Saturday, August 6, 2016

Orff Olympics


Yesterday afternoon we took a photo of the 100 folks in our Orff Course gathered around their flags. 32 countries represented this year, 48 total from past years that have taken the trip to California to further their service to children and have a rollicking good time in the process. Besides that troublesome Antartica, every continent represented.  

Yesterday evening we watched the Parade of the Nations in the Olympic openings. Just over 200 countries represented, gathered to compete and hoping to bring glory back to their country with a shiny gold or silver medal. They looked like they were also having a good time gathered with fellow athletes worldwide.

The similarities are worth noting. Through accident of birth or tragedy of exile or the good luck to choose one’s home, everyone feels a certain allegiance to their country. Part of who they are is shaped by the culture, the economy, the weather and biome, the language, the food, their neighbors and so on. But part is the mystery of their particular character, the way they are attracted to one slice of human potential and have chosen to cultivate that through rigorous discipline and commitment. The athletes drawn to develop the strength, coordination, grace, expression of the human body, the musicians and dancers likewise committing to different muscle groups connected to producing coherent, powerful and beautiful sounds. Crossing national borders, they may have more in common with the athletes/ musicians they meet than with their next-door neighbor back home. Those involved in similar pursuits understand each other even when the language, dress and customs are different.

The differences are also worth noting. Athletes compete, musicians connect. Com-petition seen rightly is a kind of sacred covenant, two or more people who worship the same god and petition that god together (“com” the prefix that means “with”—com-panions break bread together—“con pan” in Spanish, com-rades are roommates sharing the same chamber –camera in Latin, etc.). They play against each other to spur themselves to higher levels of achievement and glory. After a good sports match, you sometimes see the players on opposite teams thank each other with genuine admiration. So at its best, athletes also connect and jazz jam sessions and battle of the bands are filled with examples of how musicians can compete.

However, in our win and lose culture, the fans are mostly much more interested in the product (final score) of the game than the process of the competition. So the drama of the Olympics is who will bring home the gold. The commentators yesterday mentioned one country (I forget which) in which the athlete could be in danger of being murdered when he returned home if he didn’t win the medal, having brought disgrace on the nation. And Michael Phelps said in his interview that he was proud to be carrying the flag in the parade for “the greatest country on the earth.” (Really, Michael?

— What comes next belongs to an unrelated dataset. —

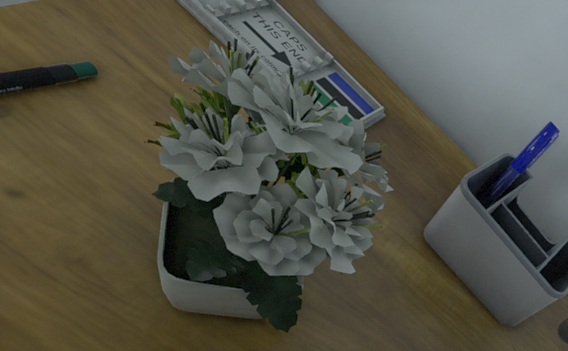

Have you been following the news lately?) So lovely to have people gather from around the planet and I hope some of the athletes make some lifelong connections with fellow athletes from different places. (Do they?) But the general vibe is the same old sad story of who’s the best, who wins, who loses.

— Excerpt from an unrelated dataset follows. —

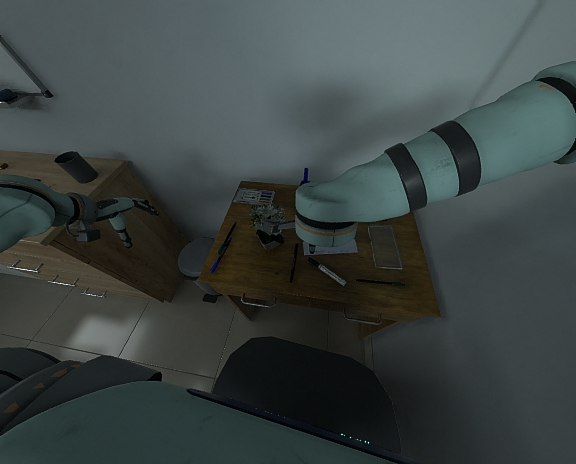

Meanwhile, at the Orff Olympics in the Carmel Valley, we gather together with the opposite intention. I teach a tongue-twister in English and then invite my students to share one from Finland, Italy, Germany, Spain, Colombia, Cuba, Brazil, Taiwan, Zimbabwe and none of them “win,” but we are all refreshed by the exchange. We create dances and music from the confluences of our backgrounds and something new in this world arises from the convergence of diverse energies. Because music and dance is the slice of humanity that chose us, we care about beauty more than points, aim for connection—with ourselves, with our musical ancestors, with our fellow musicians and dancers, with the act of creation itself. And because we are teachers, we make it all yet larger with the noble act of passing it on to children. Help them make the connections they need to grow into a whole human being and refresh the world with the convivial connected conversations we so desperately need.

So while the helicopters hover over the Rio stadium and the TV cameras all point there, one hundred beautiful souls in a small retreat center in the Carmel Valley are holding their own Orff Olympics that few will ever hear of, but the world will benefit from. 100 teachers teaching a few hundred kids means some 25 to 50,000 kids will have their days made just a bit brighter by the efforts these teachers have made to bring them great music and dance artfully and joyfully taught. That’s newsworthy, yes?